TITIK NOL

13 2 0
                                    

Kawan, satu minggu ini aku tak bisa konsentrasi. Banyak hal yang hendak kuceritakan padamu. Aku masih ingin melanjutkan reportaseku tentang perjalananku setelah masa-masa krisis itu. Yang jelas obsesiku untuk menjadi Mendiknas tak pernah surut, meski sampai detik ini aku belum mencapainya. Jika kuhitung-hitung dari sekarang, jika maksimal usia 55 aku dapat mewujudkan obsesiku, maka masih ada waktu 28 tahun untuk mengejarnya.
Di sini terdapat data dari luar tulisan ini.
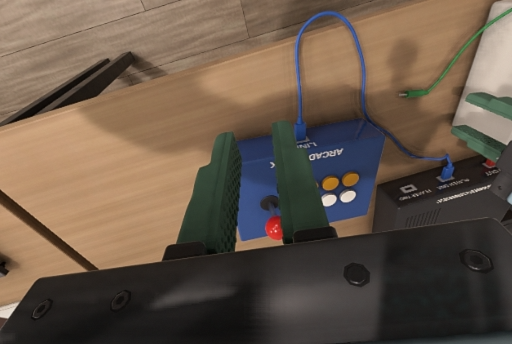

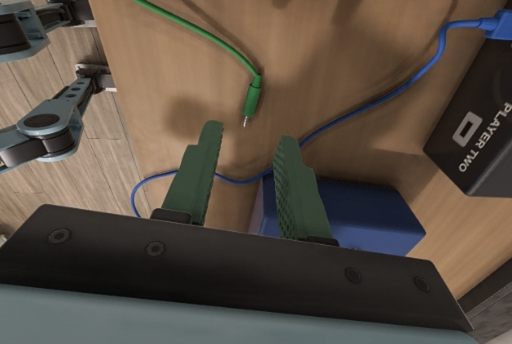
Untuk sekedar tahu saja, setelah sehari menjadi sales, aku mencoba tak putus asa melompat dari pintu ke pintu menyodorkan lamaran pekerjaan. Demi keuangan yang semakin menipis, aku merelakan diri menjadi karyawan di perusahaan emas meski hanya tiga bulan. Dengan tiga bulan aku mampu menyambung nafas yang sempat tersengal-sengal karena harus sering menahan lapar. Tapi dengan perjuangan yang tak pernah pupus, akhirnya aku mendapat peluang untuk bekerja di depan kelas alias menjadi guru di sebuah Yayasan Pendidikan Islam. Bersamaan dengan itu, aku ditawari mengajar pula di sebuah Sekolah Kejuruan yang masuk siang hari. Dari sekolah kejuruan, aku mendapat tawaran lagi menjadi guru sekolah malam yakni kejar paket A.
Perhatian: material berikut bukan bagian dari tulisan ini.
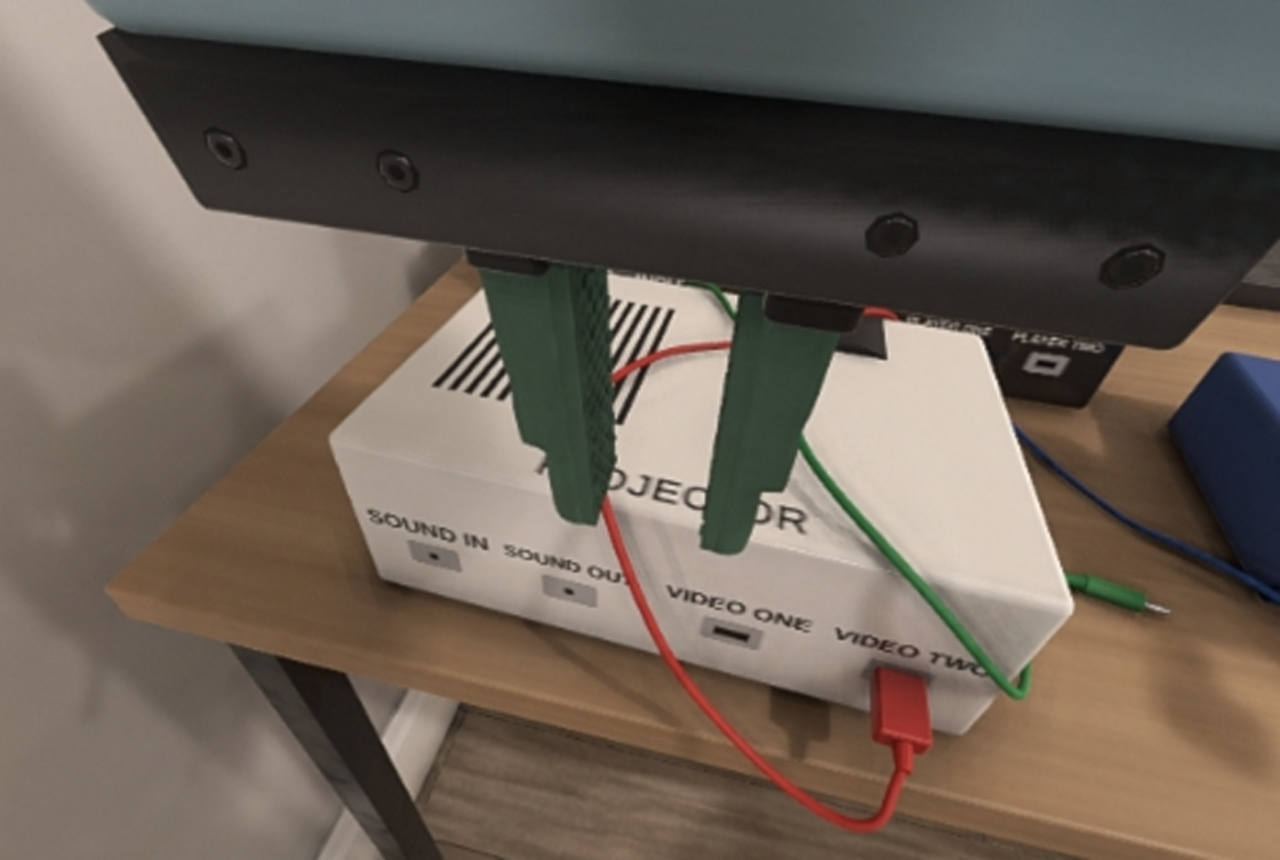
Dengan berprofesi sebagai guru, bagiku sejengkal obsesiku sudah teraih. Dari pengalaman setahun, aku bisa membanggakan pengalamanku untuk melamar guru di sekolah yang lebih bonafide. Tuhan meloloskan keinginanku, setelah satu tahun mengajar di Yayasan Pendidikan Islam, aku mendapat peluang menjadi guru di sekolah orang-orang elite di Surabaya. Demi kelancaran keuangan dan meloloskan obsesi, Yayasan Pendidikan Islam aku lepaskan dan aku mengajar di sekolah elite, yang di dalamnya terdapat anak Wali Kota, anak Gubernur, anak Menteri, anak para anggota DPR, anak para pengusaha atau anak-anak para kepala instansi pemerintah.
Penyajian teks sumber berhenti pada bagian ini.